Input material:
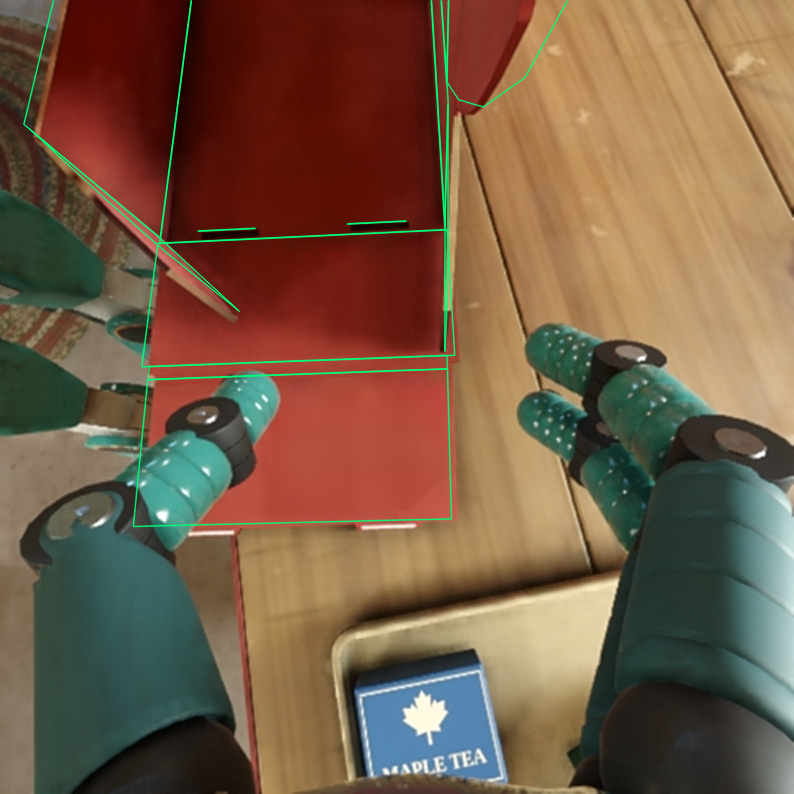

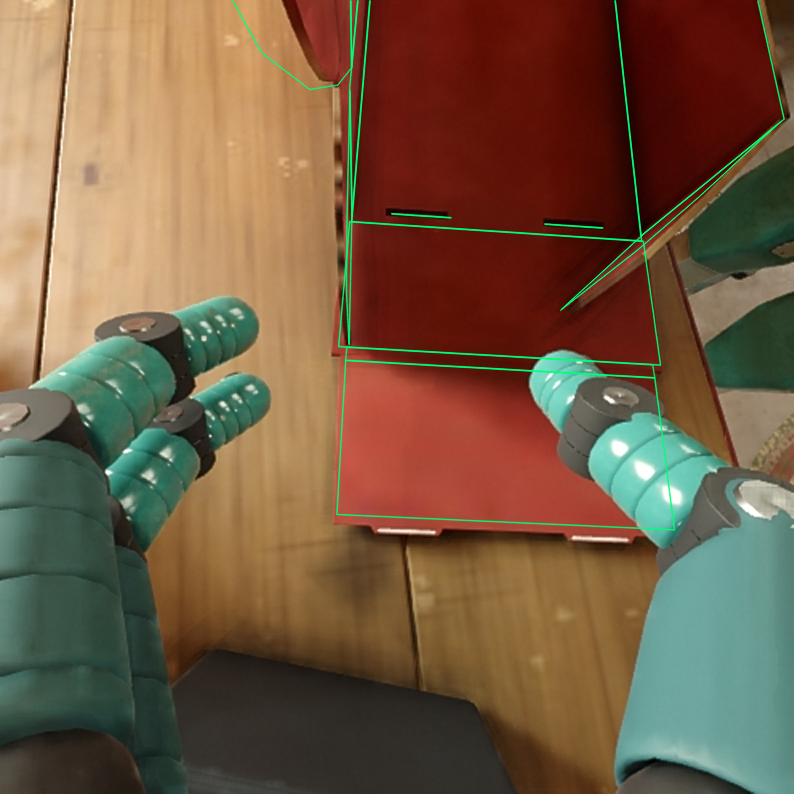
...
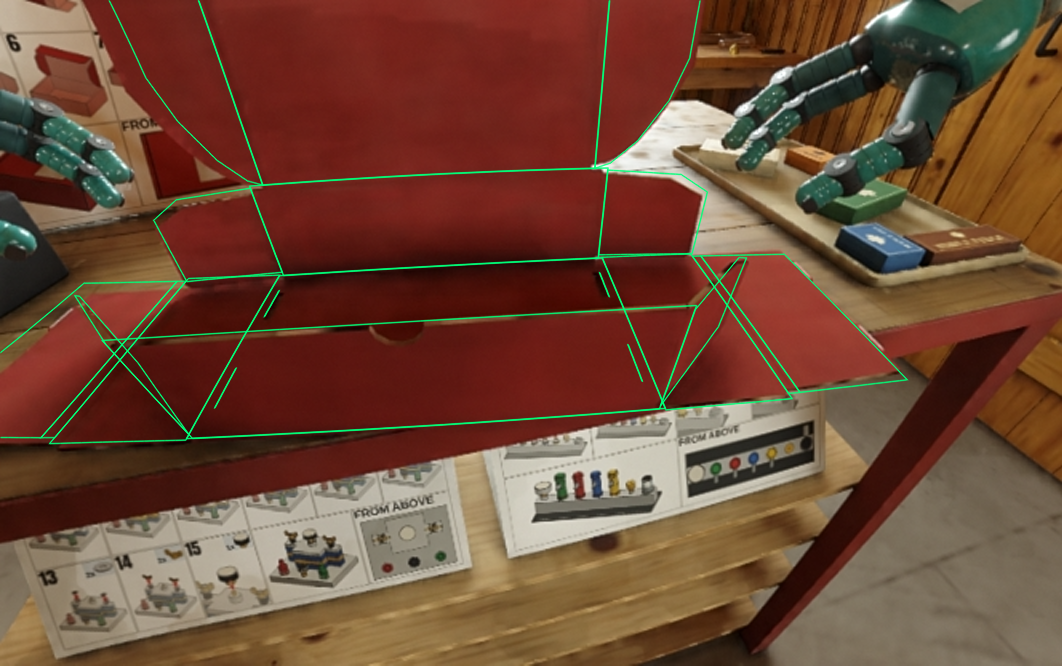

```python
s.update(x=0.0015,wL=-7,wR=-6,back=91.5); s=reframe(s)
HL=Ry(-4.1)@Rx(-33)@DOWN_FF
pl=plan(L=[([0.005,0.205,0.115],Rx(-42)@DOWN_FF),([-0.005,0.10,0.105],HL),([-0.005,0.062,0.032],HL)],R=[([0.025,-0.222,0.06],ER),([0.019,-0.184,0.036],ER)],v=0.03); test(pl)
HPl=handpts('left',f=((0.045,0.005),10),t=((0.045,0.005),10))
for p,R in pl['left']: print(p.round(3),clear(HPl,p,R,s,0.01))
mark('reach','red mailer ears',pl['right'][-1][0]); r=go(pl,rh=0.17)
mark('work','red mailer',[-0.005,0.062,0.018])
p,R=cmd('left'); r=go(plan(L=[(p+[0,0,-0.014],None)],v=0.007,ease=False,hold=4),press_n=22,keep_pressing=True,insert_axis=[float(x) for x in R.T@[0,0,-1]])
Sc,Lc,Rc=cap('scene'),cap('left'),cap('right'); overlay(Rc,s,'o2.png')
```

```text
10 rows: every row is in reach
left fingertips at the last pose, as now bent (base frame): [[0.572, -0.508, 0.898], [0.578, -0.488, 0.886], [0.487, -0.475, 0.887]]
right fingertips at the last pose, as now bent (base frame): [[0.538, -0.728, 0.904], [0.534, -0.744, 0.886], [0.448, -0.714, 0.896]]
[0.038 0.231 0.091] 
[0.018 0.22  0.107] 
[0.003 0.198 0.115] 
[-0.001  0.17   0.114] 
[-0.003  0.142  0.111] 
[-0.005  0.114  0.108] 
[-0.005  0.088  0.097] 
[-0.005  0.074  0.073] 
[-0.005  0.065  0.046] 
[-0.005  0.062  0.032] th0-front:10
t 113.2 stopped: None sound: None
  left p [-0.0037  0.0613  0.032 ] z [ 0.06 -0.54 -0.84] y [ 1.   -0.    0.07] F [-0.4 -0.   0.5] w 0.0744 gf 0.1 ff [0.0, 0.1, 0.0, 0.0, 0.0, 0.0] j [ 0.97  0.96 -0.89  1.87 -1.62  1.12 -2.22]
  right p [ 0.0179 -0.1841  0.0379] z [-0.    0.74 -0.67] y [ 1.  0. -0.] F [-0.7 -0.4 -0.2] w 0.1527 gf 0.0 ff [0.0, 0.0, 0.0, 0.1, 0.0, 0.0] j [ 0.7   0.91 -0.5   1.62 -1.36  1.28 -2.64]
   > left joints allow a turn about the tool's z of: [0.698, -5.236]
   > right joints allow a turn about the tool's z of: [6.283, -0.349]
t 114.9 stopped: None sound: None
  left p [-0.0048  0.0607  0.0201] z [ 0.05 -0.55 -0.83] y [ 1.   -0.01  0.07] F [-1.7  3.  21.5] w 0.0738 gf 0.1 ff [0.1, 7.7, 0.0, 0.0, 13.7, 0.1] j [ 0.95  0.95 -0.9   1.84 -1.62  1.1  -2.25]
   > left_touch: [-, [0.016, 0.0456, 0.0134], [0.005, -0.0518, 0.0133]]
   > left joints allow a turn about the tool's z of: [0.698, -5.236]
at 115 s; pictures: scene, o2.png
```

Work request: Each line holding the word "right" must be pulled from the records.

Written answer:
mark('reach','red mailer ears',pl['right'][-1][0]); r=go(pl,rh=0.17)
Sc,Lc,Rc=cap('scene'),cap('left'),cap('right'); overlay(Rc,s,'o2.png')
right fingertips at the last pose, as now bent (base frame): [[0.538, -0.728, 0.904], [0.534, -0.744, 0.886], [0.448, -0.714, 0.896]]
  right p [ 0.0179 -0.1841  0.0379] z [-0.    0.74 -0.67] y [ 1.  0. -0.] F [-0.7 -0.4 -0.2] w 0.1527 gf 0.0 ff [0.0, 0.0, 0.0, 0.1, 0.0, 0.0] j [ 0.7   0.91 -0.5   1.62 -1.36  1.28 -2.64]
   > right joints allow a turn about the tool's z of: [6.283, -0.349]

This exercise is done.